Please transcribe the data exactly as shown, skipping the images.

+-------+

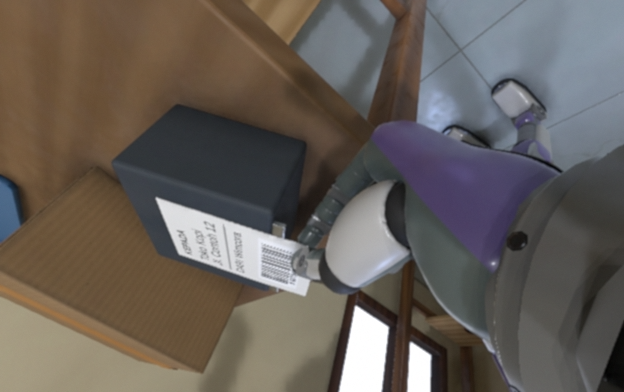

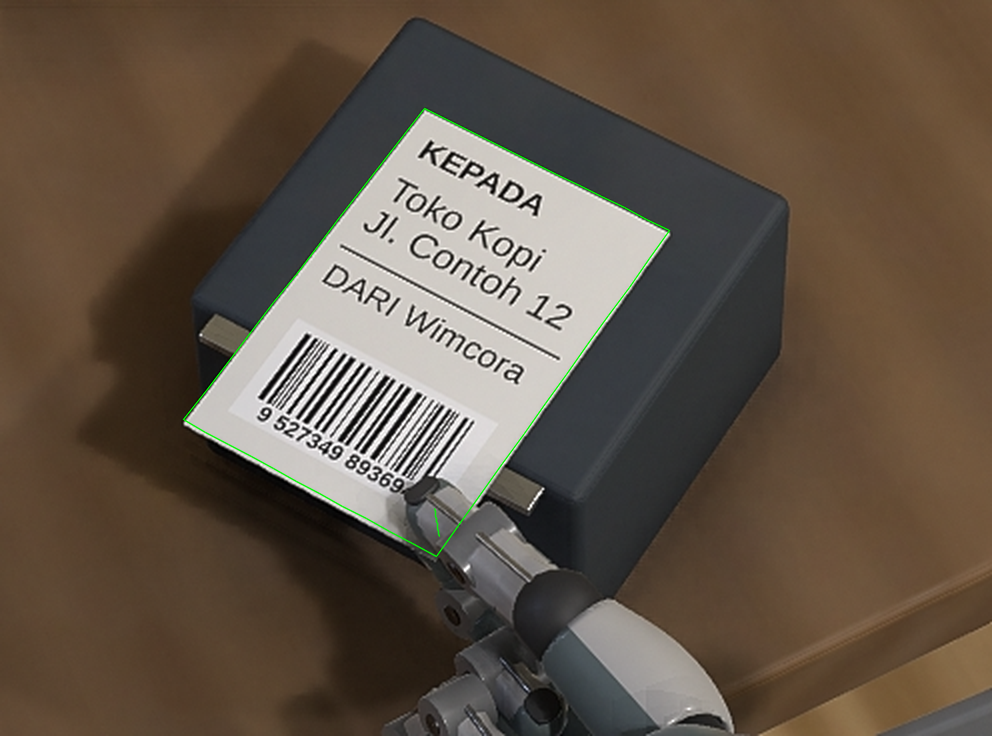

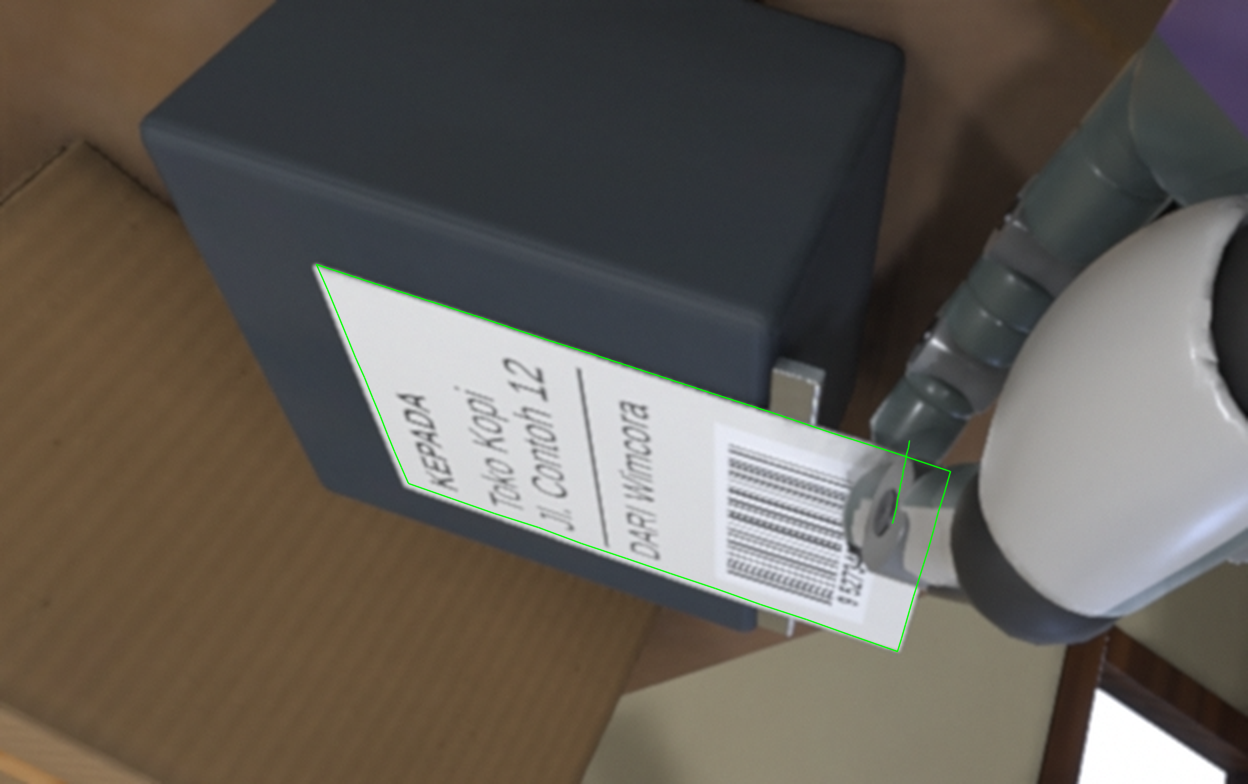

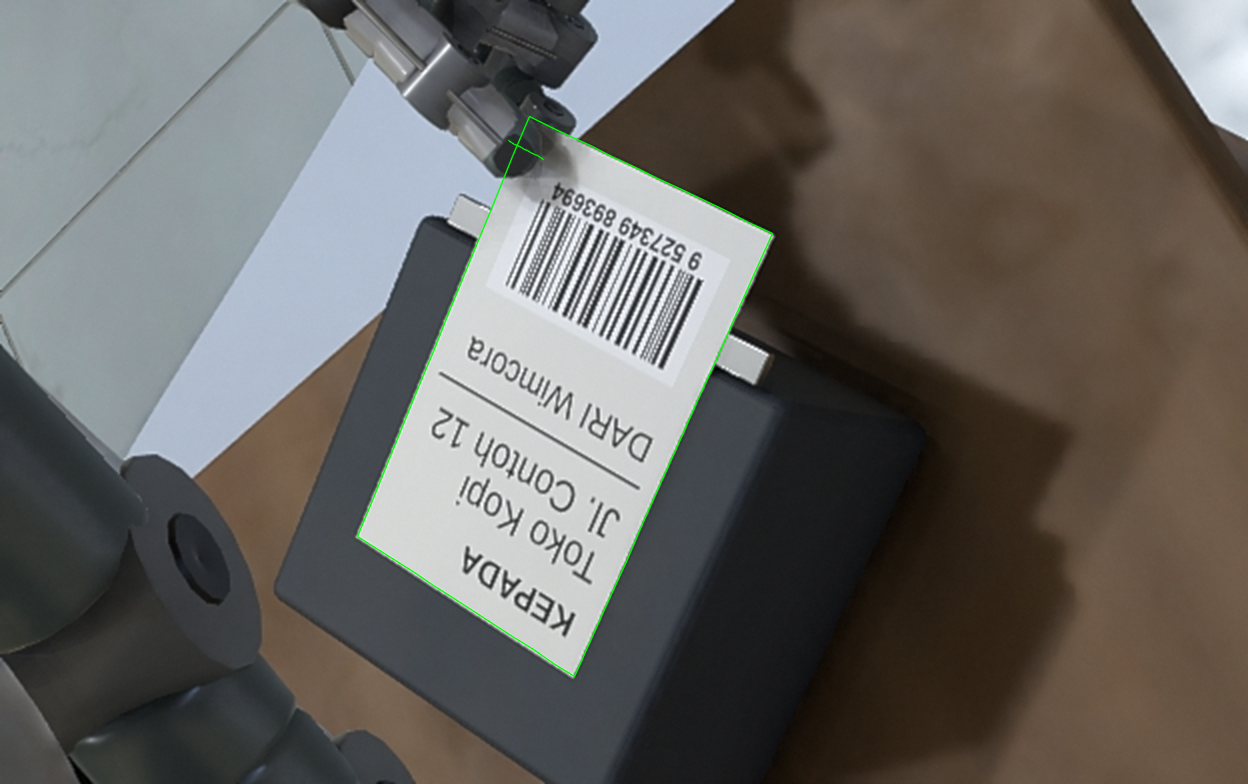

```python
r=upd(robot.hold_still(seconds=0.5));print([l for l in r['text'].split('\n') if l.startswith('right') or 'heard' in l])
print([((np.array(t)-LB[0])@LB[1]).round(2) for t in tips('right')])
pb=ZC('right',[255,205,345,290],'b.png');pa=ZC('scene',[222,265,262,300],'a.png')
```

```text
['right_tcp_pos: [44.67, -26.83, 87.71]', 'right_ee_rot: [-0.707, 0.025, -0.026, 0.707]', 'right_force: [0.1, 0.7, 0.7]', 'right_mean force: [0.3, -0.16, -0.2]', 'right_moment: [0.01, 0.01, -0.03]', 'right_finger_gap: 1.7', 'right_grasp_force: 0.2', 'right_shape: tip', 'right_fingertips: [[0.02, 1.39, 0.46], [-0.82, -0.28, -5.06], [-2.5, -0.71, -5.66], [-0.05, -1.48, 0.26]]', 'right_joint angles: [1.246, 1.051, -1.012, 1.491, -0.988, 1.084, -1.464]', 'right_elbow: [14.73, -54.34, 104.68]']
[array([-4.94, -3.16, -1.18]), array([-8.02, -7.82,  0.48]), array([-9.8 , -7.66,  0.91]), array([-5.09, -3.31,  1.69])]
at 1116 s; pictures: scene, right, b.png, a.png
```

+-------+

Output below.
```python
r=upd(robot.hold_still(seconds=0.5));print([l for l in r['text'].split('\n') if l.startswith('right') or 'heard' in l])
print([((np.array(t)-LB[0])@LB[1]).round(2) for t in tips('right')])
pb=ZC('right',[255,205,345,290],'b.png');pa=ZC('scene',[222,265,262,300],'a.png')
```

```text
['right_tcp_pos: [44.67, -26.83, 87.71]', 'right_ee_rot: [-0.707, 0.025, -0.026, 0.707]', 'right_force: [0.1, 0.7, 0.7]', 'right_mean force: [0.3, -0.16, -0.2]', 'right_moment: [0.01, 0.01, -0.03]', 'right_finger_gap: 1.7', 'right_grasp_force: 0.2', 'right_shape: tip', 'right_fingertips: [[0.02, 1.39, 0.46], [-0.82, -0.28, -5.06], [-2.5, -0.71, -5.66], [-0.05, -1.48, 0.26]]', 'right_joint angles: [1.246, 1.051, -1.012, 1.491, -0.988, 1.084, -1.464]', 'right_elbow: [14.73, -54.34, 104.68]']
[array([-4.94, -3.16, -1.18]), array([-8.02, -7.82,  0.48]), array([-9.8 , -7.66,  0.91]), array([-5.09, -3.31,  1.69])]
at 1116 s; pictures: scene, right, b.png, a.png
```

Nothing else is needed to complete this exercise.